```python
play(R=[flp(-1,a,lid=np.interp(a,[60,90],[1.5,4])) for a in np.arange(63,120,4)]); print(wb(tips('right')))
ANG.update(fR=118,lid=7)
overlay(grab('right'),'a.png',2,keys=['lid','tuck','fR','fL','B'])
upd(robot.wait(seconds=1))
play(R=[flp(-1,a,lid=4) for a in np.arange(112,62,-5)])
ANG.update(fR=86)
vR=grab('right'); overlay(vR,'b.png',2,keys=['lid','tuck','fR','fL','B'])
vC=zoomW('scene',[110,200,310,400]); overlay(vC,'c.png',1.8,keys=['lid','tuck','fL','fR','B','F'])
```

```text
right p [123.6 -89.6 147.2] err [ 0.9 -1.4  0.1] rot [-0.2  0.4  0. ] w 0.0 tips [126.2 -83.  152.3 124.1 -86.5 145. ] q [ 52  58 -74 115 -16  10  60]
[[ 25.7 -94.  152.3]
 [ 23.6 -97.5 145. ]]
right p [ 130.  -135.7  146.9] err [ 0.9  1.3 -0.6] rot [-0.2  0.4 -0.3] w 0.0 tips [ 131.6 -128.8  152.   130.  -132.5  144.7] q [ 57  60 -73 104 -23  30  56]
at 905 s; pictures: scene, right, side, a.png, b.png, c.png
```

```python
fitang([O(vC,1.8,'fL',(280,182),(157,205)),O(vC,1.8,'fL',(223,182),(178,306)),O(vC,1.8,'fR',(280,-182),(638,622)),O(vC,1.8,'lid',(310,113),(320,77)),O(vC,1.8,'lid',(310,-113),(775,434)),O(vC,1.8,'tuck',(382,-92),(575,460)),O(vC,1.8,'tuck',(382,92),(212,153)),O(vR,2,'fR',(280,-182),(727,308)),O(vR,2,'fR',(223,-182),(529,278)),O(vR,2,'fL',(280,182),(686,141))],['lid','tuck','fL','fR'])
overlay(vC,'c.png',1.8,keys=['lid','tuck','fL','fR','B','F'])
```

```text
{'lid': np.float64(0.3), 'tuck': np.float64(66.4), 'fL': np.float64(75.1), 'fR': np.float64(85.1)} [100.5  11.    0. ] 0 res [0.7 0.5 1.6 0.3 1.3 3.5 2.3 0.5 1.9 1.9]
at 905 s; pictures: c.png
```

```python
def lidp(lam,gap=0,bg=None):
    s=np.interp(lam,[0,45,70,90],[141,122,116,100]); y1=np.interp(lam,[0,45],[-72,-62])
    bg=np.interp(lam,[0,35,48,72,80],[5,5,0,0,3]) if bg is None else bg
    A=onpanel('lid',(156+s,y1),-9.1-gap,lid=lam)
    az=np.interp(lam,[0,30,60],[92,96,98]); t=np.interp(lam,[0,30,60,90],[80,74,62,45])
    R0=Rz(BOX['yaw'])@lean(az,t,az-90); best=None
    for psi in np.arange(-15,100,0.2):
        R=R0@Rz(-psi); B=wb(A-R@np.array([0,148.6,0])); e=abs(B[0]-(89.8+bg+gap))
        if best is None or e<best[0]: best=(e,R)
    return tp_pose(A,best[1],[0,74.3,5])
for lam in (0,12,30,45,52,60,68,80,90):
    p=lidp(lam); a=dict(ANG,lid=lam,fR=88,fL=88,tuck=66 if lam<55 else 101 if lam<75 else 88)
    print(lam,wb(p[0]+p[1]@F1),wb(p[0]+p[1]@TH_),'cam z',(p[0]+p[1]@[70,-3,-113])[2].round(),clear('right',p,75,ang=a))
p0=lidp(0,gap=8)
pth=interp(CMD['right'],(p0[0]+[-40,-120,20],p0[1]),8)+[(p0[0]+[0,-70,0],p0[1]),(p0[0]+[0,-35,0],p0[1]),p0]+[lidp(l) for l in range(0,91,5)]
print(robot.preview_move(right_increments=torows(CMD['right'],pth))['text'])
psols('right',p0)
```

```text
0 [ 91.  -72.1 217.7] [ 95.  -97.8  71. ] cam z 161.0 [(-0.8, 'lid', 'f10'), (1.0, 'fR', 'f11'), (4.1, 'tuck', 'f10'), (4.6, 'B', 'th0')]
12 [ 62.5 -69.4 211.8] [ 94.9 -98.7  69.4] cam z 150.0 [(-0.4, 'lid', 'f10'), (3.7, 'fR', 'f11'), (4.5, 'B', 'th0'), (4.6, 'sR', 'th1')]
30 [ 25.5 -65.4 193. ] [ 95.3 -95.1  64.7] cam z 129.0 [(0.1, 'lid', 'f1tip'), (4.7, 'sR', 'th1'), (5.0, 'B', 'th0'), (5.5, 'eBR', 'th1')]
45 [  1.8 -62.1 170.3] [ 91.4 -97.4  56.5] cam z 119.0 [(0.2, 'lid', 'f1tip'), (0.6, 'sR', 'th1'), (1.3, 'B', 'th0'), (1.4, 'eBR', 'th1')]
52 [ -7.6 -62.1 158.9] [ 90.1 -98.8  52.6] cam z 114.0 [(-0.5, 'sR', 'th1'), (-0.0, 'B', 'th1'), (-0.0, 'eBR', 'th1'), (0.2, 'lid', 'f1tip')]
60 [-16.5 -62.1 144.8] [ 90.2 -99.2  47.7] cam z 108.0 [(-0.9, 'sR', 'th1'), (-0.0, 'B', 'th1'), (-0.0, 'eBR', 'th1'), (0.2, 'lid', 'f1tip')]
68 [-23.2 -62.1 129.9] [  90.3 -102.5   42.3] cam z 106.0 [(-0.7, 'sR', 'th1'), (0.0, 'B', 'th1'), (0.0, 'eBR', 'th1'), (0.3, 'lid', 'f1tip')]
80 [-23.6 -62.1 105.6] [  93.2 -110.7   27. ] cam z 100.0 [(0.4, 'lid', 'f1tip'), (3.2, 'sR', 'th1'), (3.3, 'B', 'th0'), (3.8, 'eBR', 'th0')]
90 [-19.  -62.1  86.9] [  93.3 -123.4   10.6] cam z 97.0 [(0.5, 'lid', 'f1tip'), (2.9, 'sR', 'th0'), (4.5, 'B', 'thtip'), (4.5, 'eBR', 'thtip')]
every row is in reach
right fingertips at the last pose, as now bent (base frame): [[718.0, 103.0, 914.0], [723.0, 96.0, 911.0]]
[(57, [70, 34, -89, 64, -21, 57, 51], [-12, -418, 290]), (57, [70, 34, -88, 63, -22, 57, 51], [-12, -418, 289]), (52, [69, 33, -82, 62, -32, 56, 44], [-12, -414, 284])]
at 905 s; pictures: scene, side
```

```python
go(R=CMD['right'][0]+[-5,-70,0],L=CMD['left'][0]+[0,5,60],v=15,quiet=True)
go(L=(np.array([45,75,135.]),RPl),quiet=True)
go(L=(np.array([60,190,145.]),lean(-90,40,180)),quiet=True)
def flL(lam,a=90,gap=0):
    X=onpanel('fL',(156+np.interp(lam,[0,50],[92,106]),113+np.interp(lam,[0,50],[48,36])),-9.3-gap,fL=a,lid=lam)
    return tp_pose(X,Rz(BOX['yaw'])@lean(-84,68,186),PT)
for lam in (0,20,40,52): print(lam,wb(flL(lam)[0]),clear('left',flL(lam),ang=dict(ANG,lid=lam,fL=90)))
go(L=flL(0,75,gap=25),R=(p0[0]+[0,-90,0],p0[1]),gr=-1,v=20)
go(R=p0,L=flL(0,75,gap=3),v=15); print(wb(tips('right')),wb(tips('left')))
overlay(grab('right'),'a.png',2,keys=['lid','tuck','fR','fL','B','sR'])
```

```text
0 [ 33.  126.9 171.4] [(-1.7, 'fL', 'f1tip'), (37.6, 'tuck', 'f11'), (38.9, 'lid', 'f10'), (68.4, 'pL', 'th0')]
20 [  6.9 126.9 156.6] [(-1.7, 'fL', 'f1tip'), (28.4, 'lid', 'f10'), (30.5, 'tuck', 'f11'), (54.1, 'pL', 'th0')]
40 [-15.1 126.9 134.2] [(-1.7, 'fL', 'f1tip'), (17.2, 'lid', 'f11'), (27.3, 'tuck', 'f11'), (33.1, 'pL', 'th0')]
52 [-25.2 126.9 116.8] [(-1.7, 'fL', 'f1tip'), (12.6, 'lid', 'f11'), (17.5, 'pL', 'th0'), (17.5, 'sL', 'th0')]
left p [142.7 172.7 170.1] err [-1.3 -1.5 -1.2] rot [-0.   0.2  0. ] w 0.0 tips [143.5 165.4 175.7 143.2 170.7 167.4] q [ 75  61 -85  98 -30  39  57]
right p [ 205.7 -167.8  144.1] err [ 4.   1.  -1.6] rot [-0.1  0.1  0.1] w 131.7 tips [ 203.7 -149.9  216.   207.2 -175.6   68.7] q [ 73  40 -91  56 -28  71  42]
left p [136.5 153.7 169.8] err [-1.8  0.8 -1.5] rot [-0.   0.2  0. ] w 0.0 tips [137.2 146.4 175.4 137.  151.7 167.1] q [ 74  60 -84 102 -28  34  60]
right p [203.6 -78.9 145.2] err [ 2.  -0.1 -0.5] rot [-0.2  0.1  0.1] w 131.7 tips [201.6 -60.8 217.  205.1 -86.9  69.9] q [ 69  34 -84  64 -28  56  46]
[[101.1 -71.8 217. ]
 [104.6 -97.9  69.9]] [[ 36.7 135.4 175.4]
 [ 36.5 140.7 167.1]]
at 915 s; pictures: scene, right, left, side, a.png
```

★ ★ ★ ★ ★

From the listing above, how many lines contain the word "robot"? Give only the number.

2